Member of the Assembly of the Republic
- Incumbent
- Assumed office 3 June 2025
- Constituency: Lisbon

Personal details
- Born: 11 May 2002 (age 24)
- Party: Chega

= Rui Cardoso (politician) =

Portuguese politician (born 2002)

Rui Miguel Candeias Cardoso (born 11 May 2002) is a Portuguese politician serving as a member of the Assembly of the Republic since 2025. He previously served as education policy advisor to Chega's parliamentary group.

== Education and career ==
He graduated with a licentiate degree in History from the School of Arts and Humanities of the University of Lisbon and pursued a master's degree in education for lower and upper secondary levels.
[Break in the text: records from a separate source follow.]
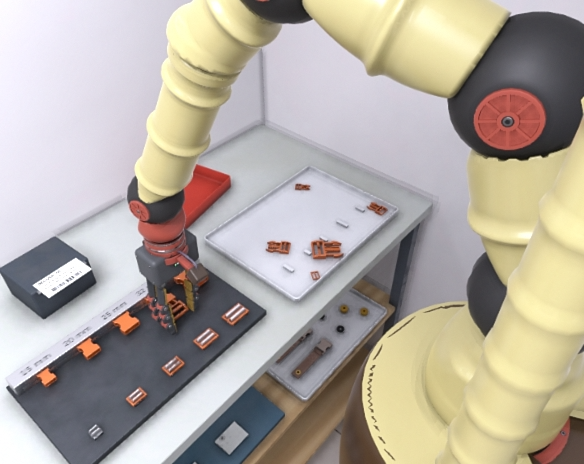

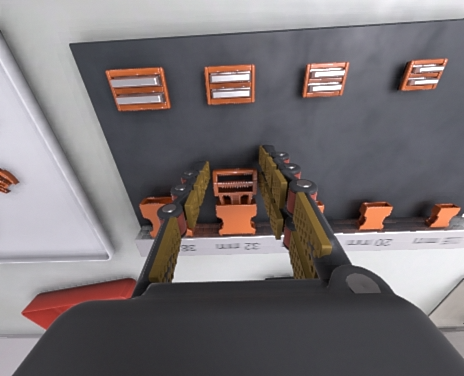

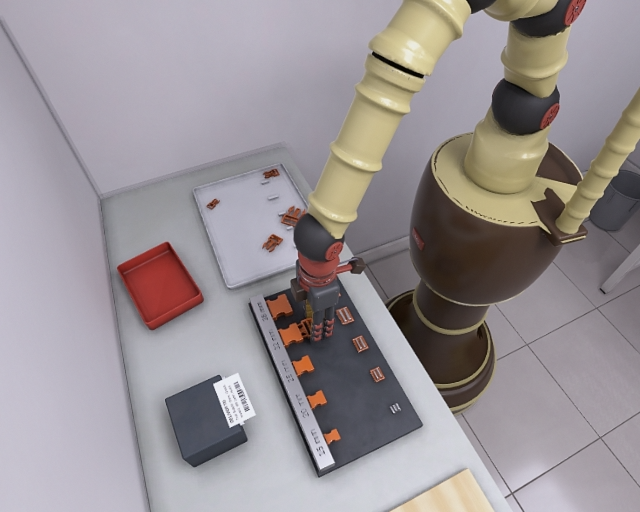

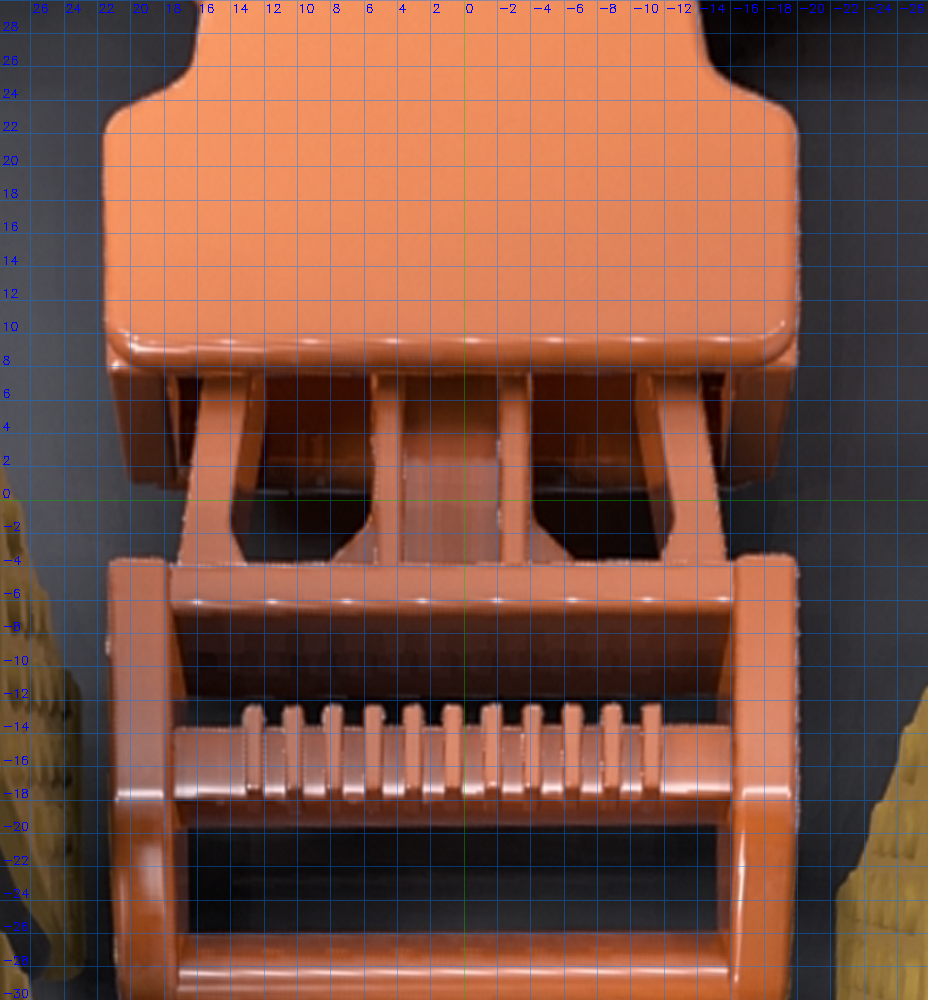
Before entering parliament, he worked as a history teacher in both lower and upper secondary schools, and served as an advisor to the Chega Parliamentary group within the Committee on Education and Science.

== Member of the Assembly of the Republic ==

=== XVII Legislature of the Portuguese Republic ===
In the 2025 legislative elections, Rui Cardoso was elected as a member of the Assembly of the Republic, running as the 11th candidate on the Chega party list for the Lisbon constituency. Being only 23 years old at the time of the election, he became one of the youngest members of parliament in the country. In an interview with Diário de Notícias, he described the moment of his election as "an incredible emotion," recalling that he had even turned off his mobile phone assuming he would not make it into Parliament, only to be surprised by the call after the final parish of Avenidas Novas had closed its vote count.
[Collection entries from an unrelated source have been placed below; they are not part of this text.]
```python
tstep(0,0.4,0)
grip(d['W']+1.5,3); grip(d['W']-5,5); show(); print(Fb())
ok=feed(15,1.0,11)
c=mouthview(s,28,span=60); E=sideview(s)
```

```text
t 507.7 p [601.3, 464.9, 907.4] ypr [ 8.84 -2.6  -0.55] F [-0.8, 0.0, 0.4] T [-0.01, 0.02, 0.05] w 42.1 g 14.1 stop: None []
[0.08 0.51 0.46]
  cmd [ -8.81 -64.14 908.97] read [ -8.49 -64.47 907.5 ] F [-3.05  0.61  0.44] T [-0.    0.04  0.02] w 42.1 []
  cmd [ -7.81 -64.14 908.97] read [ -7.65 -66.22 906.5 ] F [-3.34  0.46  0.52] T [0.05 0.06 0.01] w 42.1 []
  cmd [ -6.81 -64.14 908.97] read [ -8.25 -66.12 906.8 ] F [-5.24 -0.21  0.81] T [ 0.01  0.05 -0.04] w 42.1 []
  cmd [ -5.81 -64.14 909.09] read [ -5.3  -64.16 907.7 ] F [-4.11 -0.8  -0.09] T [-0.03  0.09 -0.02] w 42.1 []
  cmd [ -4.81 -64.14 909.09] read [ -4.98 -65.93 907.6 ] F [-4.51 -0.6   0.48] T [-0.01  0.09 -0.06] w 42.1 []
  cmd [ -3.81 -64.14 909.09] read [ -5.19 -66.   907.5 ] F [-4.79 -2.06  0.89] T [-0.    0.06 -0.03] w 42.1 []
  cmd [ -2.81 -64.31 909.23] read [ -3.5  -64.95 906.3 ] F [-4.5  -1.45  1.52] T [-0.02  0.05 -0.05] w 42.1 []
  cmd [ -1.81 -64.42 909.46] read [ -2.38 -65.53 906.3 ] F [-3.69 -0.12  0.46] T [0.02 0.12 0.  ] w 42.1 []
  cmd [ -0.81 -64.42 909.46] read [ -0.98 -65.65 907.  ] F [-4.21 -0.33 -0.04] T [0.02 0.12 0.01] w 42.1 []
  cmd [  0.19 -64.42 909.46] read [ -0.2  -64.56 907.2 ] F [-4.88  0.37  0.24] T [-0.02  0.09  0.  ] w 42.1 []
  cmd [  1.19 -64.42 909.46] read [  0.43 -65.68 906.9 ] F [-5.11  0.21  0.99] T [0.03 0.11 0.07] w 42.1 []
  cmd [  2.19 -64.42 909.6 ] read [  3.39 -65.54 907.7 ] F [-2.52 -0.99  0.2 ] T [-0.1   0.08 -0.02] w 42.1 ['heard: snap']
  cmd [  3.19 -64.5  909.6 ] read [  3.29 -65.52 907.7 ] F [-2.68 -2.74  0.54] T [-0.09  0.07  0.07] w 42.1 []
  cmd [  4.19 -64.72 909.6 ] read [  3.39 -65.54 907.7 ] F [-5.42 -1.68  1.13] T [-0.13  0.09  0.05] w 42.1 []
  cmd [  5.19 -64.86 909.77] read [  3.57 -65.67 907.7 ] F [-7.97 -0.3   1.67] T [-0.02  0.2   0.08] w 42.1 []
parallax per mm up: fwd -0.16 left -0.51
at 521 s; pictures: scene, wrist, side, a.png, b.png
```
During the XVII Legislature, he became prominent in parliamentary debates and public interventions concerning education, higher education, and rural affairs. In April 2026, he participated in a parliamentary debate regarding the removal of works by José Saramago from the compulsory school reading list. He supported their removal, criticizing what he described as ideological politicization in education by previous governments.
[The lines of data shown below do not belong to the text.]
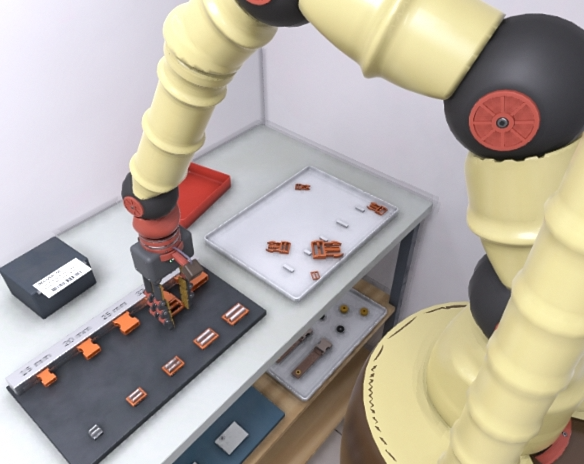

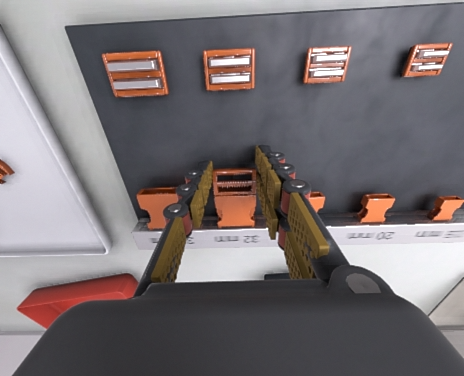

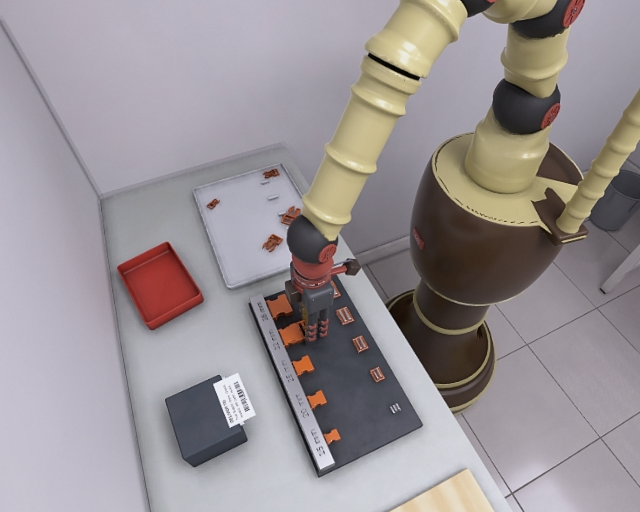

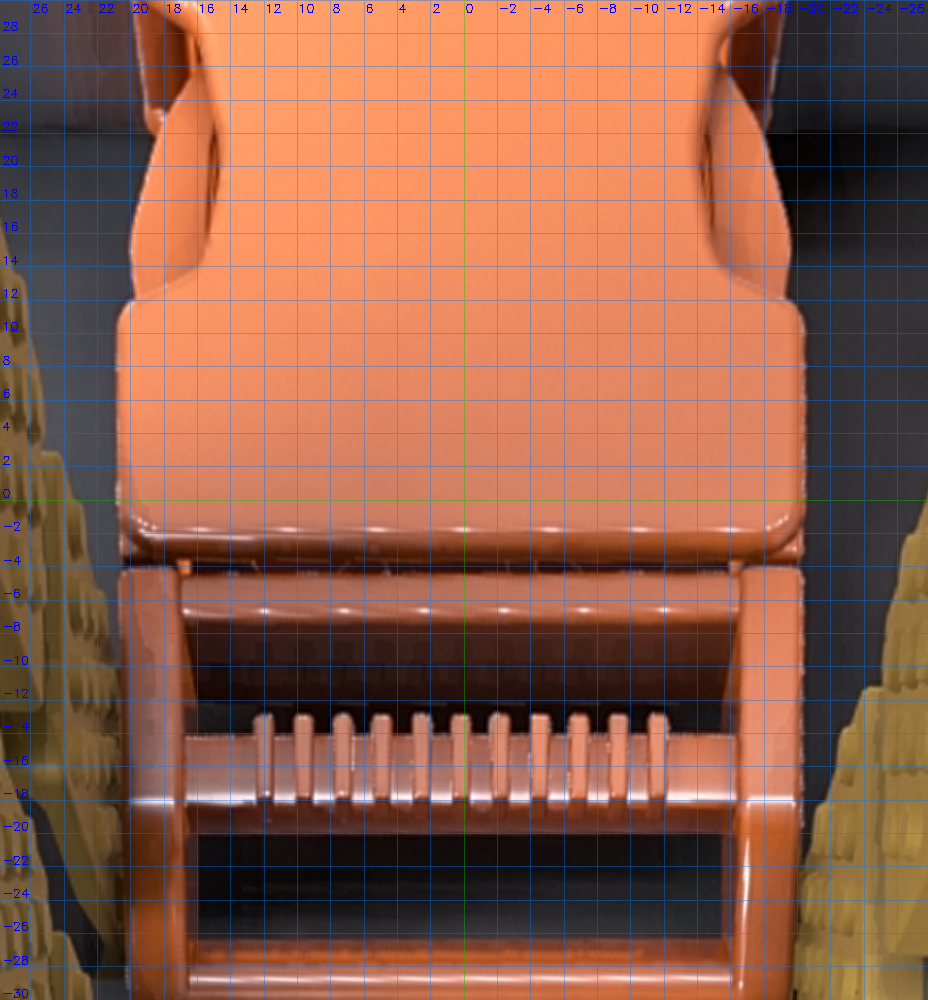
In 2026, he was also involved in the debate surrounding inclusive language in higher education. This came after he denounced academic guidelines sent by Nova University Lisbon to its students regarding terms and language styles deemed inappropriate in the name of "inclusion"—a topic that was subsequently analyzed by the fact-checking platform Polígrafo. In May 2026, he was at the center of a tense moment in Parliament during a debate with the Socialist Party (PS) over the state of public schools, during which he stated that the PS had destroyed education in Portugal. Rui Cardoso was also the Chega parliamentary group's designated member responsible for overseeing, drafting, and debating the new Legal Regime for Higher Education Institutions.